We can find answers to these questions using randomized control trials. She gave examples like the one where they ran test of 130+ communities using a control, camps and camps with incentives to test if children would be brought in more/less often for immunizations if they were given an incentive of a kilo of lentils.

The answer: they were, 38% more actually. That, and the fact that it was actually cheaper to run the incentivized camps than the normal ones.

How Aid and Government are Failing Higher Ed in Liberia

Professors Robert and Bropleh

Today I stopped by the University of Liberia, which is situated right between (and across the street from) the massive UN Mission to Liberia (UNMIL) building and the equally large Liberian capital building. I had the chance to sit down with Professors Bropleh, the Associate Dean of Engineering, and Professor Damalo Robert, the Director of Computer Information Systems.

It turns out there is no computer science program offered at all. I asked if they knew of any student that was a programmer, if there were any groups that did some type of hacking on their own. Nothing. Below is the sorry story of this saga.

The computer science center story

DSC_0403

On April 27, 2007 the president opened the new “Center for information and communication technology” at the University of Liberia. It has 150 computers, a VSAT connection and a video conferencing machine. Sounds good!

That operation was shut down 6 months ago.

The power and the building are paid for by the university, but the nice internet connection cost about $5000 per month and no one was paying the bill. There is some muddy story involving Socketworks Global’s digital bridge project and the International Finance Corporation (IFC), where Socketworks put in a $100k+ expecting to be reimbursed by the IFC, only to have it not happen.

“In post-conflict Liberia, where students cannot absorb a fee increase for education, SocketWorks is self-funding the initial investment and seeking support from the World Bank to subsidize the student subscription fees. This is the first time SocketWorks is changing its business model to accommodate donor subsidies.”

What we’re left with is a padlocked door to a 150 working computers, with a dormant VSAT connection sitting unused in the middle of the demographic that could do the most with it.
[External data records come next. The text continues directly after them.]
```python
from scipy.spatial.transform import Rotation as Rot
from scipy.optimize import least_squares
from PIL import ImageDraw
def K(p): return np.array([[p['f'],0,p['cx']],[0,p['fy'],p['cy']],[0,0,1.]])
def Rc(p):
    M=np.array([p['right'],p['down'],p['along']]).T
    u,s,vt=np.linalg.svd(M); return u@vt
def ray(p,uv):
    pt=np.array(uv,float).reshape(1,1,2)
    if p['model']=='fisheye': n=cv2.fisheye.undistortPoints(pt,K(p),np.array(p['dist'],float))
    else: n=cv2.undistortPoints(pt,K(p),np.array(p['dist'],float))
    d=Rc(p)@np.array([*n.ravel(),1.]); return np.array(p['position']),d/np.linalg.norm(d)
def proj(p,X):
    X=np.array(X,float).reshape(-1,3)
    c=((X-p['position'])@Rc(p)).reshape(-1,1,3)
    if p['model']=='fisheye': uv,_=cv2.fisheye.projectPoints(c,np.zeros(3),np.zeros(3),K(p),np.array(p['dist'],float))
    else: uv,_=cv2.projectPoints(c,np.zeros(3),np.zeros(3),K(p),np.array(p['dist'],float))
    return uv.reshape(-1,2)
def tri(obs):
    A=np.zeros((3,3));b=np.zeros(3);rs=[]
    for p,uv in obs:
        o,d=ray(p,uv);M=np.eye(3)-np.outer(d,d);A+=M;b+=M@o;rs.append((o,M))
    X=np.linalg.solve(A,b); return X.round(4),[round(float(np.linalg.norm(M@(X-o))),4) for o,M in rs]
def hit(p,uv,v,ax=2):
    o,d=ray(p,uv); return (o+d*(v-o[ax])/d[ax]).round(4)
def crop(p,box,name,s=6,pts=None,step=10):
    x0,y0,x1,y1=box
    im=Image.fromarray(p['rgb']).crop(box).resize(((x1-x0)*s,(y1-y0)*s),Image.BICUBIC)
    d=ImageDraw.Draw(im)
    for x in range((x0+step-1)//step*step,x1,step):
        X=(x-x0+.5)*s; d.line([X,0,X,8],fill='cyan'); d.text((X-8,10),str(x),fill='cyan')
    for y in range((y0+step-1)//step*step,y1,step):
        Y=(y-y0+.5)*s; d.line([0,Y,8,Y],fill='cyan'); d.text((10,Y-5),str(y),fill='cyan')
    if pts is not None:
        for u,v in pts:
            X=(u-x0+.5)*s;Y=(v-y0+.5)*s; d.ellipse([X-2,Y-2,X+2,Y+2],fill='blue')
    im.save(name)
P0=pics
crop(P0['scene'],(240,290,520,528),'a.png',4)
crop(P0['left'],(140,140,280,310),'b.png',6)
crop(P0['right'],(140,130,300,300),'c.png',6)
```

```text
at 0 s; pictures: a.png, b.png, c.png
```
The very same demographic that will be called upon to lead the next generation of government and business in Liberia.

Aid money and Liberia’s higher education

Since the war ended in 2003, there has been well over a billion dollars of AID money pumped into this country. It appears as if the young children are more important than the older youth, as almost all education money is funneled to primary schools. On average, out of an engineering student population of 500 students, only 30 graduate. There is a whole generation missing out on real higher education opportunities.
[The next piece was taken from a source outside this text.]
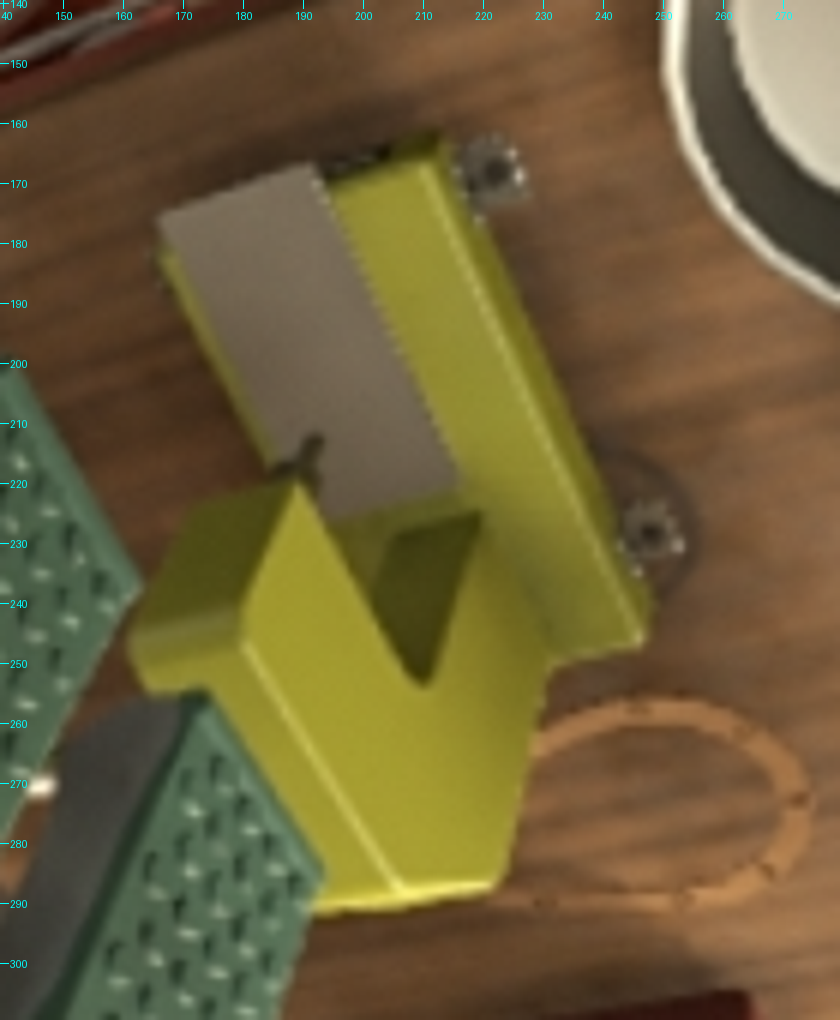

The University of Liberia is an eyesore – a mess of buildings falling apart and crumbling before your eyes. That might be okay though, as the Chinese have built a brand new university complex 30 miles out of town, which is supposed to go into use next year. Maybe they have other plans for this land now, but in the interim, it just seems an embarrassment to the system – both government and aid organizations.

What next?

It seems such a shame to have the futures of this current generation of “could be” programmers and developers held hostage by a system not of their making. Where the very purpose is to be educated in areas that will help the country exponentially in the years ahead. It makes you wonder…
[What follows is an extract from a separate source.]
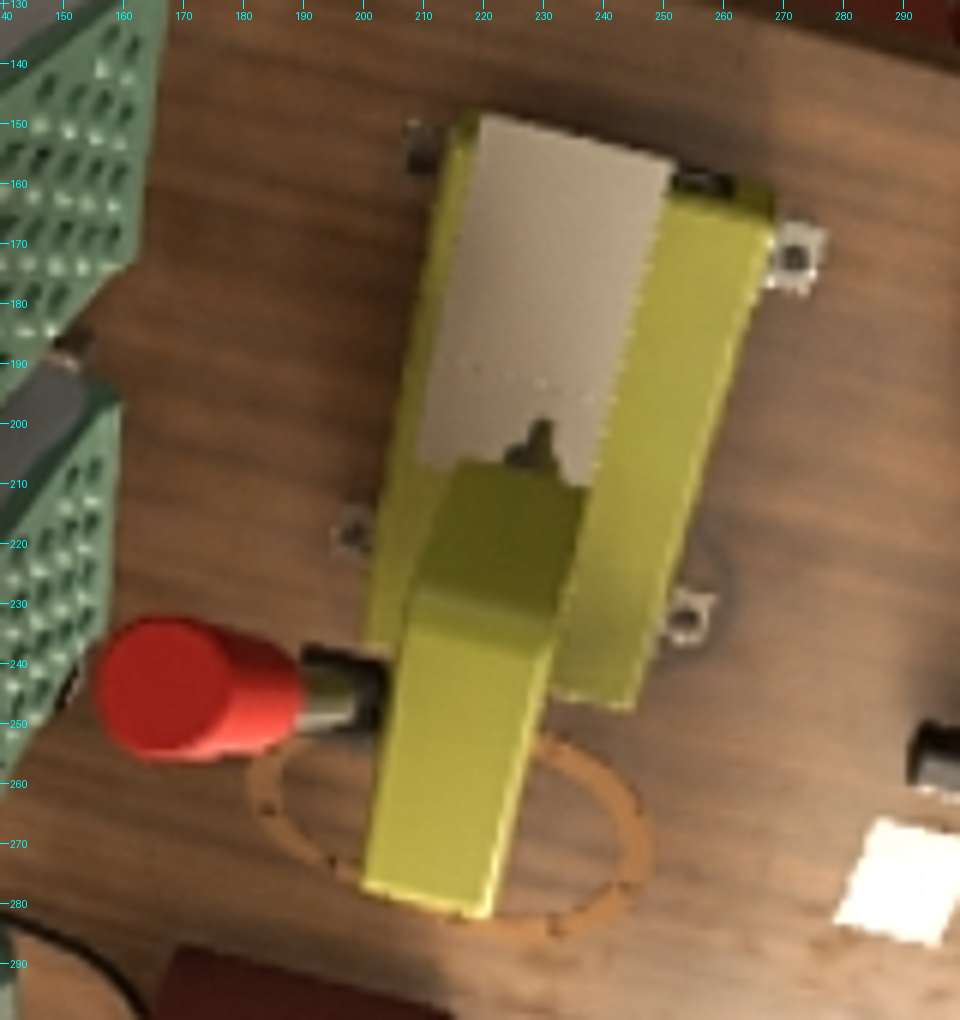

We see the big tech foundations dumping their money into all kinds of projects. With a running cost of under $100k per year, why doesn’t some white knight from a big tech company put their money here? Surely this is a place and a project worth that much. That number equates to an accounting error for most of them anyway.

I find myself torn between excitement of the potential that these 150 computers represent and the disappointment of the current muck up.